BANDUNG, KOMPAS.com - Seminggu terakhir, nasib Aep (60) dan ribuan perajin tahu bergantung pada jarum jam dinding bulat di ruangan tempat pembuatan tahu kuning berukuran 10 meter x 10 meter. Seperti ribuan perajin lain, jarum jam itu menentukan apakah pembuatan tahu masih akan bergeliat atau tidak di Cibuntu, Kelurahan Babakan Ciparay, Kecamatan Bandung Kulon, Kota Bandung, Jawa Barat.

”Kenaikan harga kedelai tahun ini paling parah sejak 15 tahun terakhir. Kenaikan harga hanya dalam hitungan jam,” kata Aep saat ditemui di tempat pembuatan tahu ST miliknya di Cibuntu, Selasa (27/8), siang.

Cibuntu adalah sentra pembuatan tahu terbesar di Kota Bandung. Sekitar 2.000 orang bergantung pada sektor usaha yang sudah ada sejak sekitar 50 tahun lalu itu. Lebih dari 400.000-500.000 butir tahu berbagai ukuran diproduksi di Cibuntu setiap hari. Pembuatan tahu di Cibuntu lebih banyak berjalan sendiri tanpa bantuan pemerintah.

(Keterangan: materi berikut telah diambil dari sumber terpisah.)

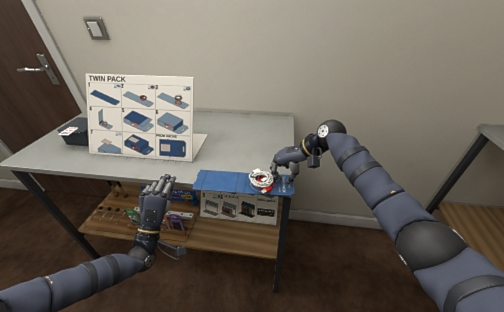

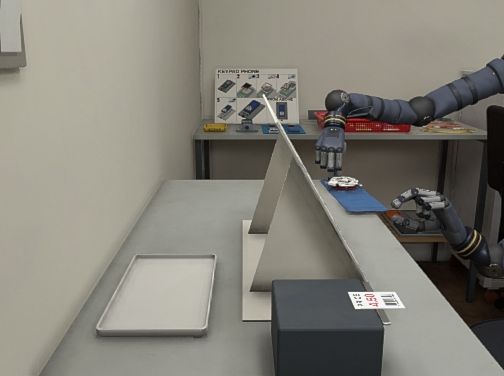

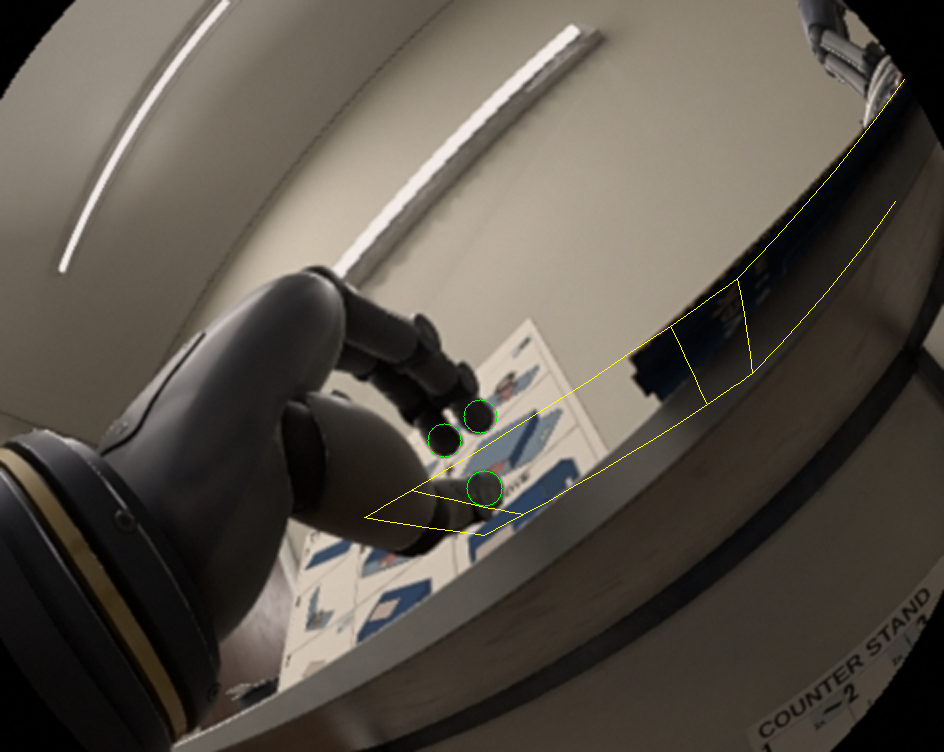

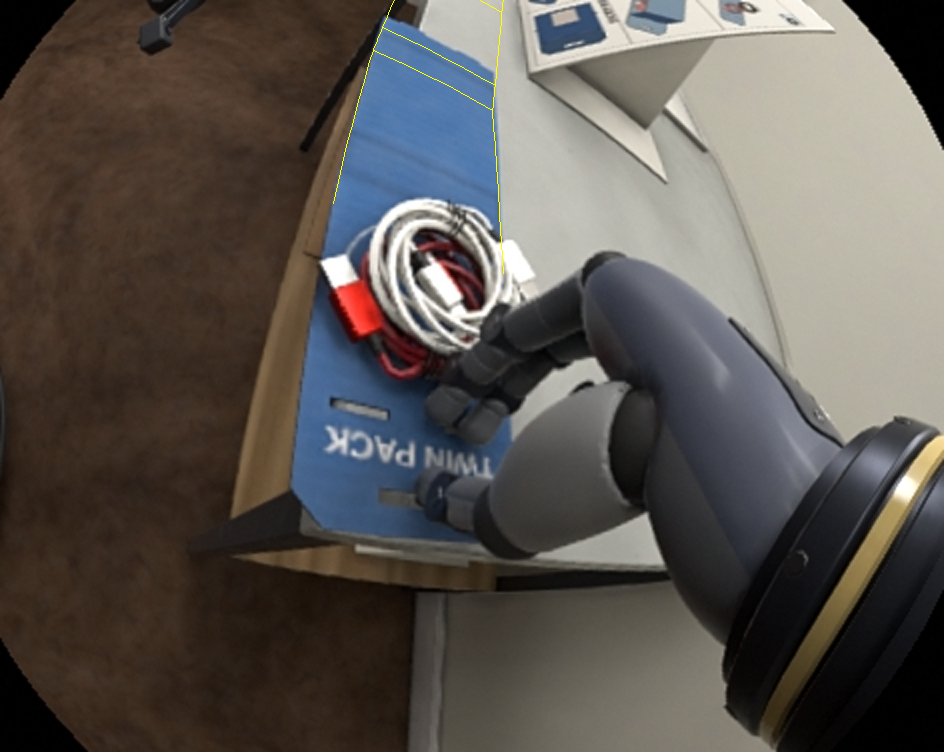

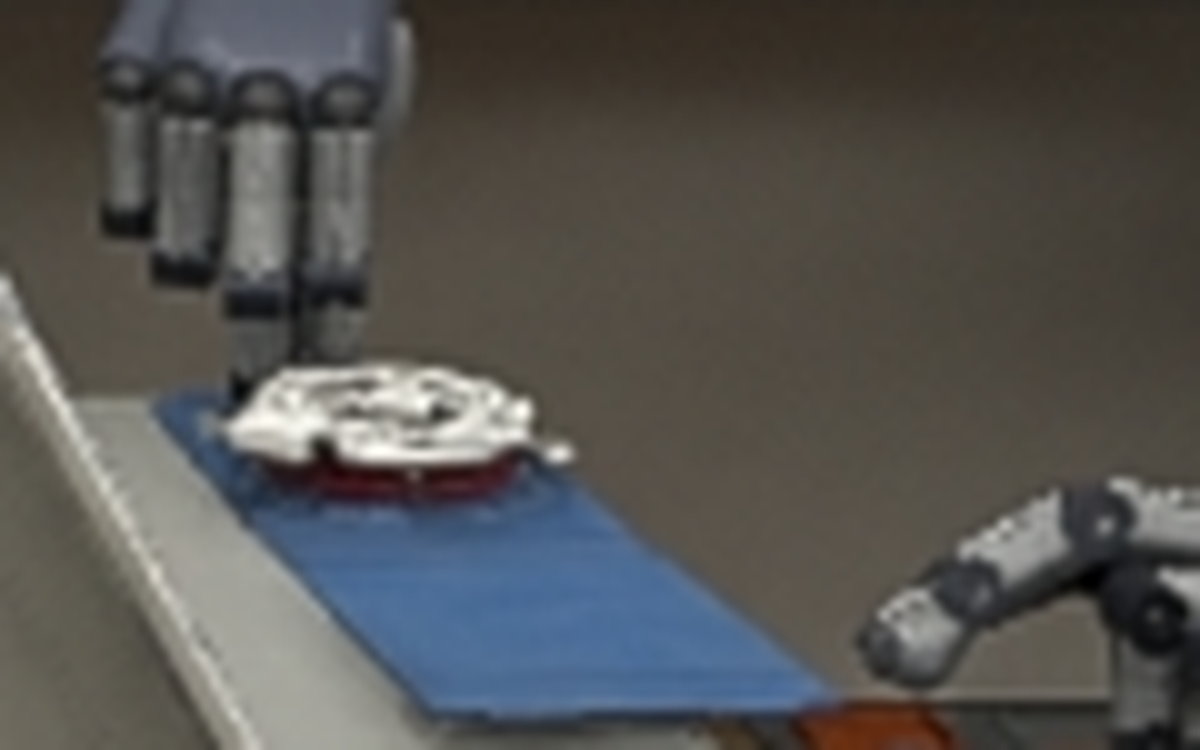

Aep tidak habis pikir. Sekitar pukul 10.00, ia baru saja membeli lima kuintal kacang kedelai impor dari Amerika Serikat Rp 9.100 per kilogram (kg). Dua jam kemudian saat hendak membeli persediaan untuk bahan produksi esok hari, harga kedelai dari penjual yang sama melonjak menjadi Rp 9.300 per kg. Khawatir harga semakin mahal, Aep tetap membelinya walau dengan berat hati.

”Harga kedelai sulit diprediksi. Beda satu hari bisa selisih Rp 300-Rp 400 per kg,” katanya.

Kenaikan ini jelas memukul bisnis pembuatan tahu yang sudah dijalaninya sejak 30 tahun lalu. Bila sebelumnya bisa meraup untung Rp 300.000-Rp 400.000 per hari, uang Rp 100.000-Rp 150.000 per hari kini harus didapat dengan susah payah. Dalam sehari diproduksi sekitar 20.000 butir. Tahu dijual Rp 300-Rp 400 per butir ke distributor di Kota Bandung.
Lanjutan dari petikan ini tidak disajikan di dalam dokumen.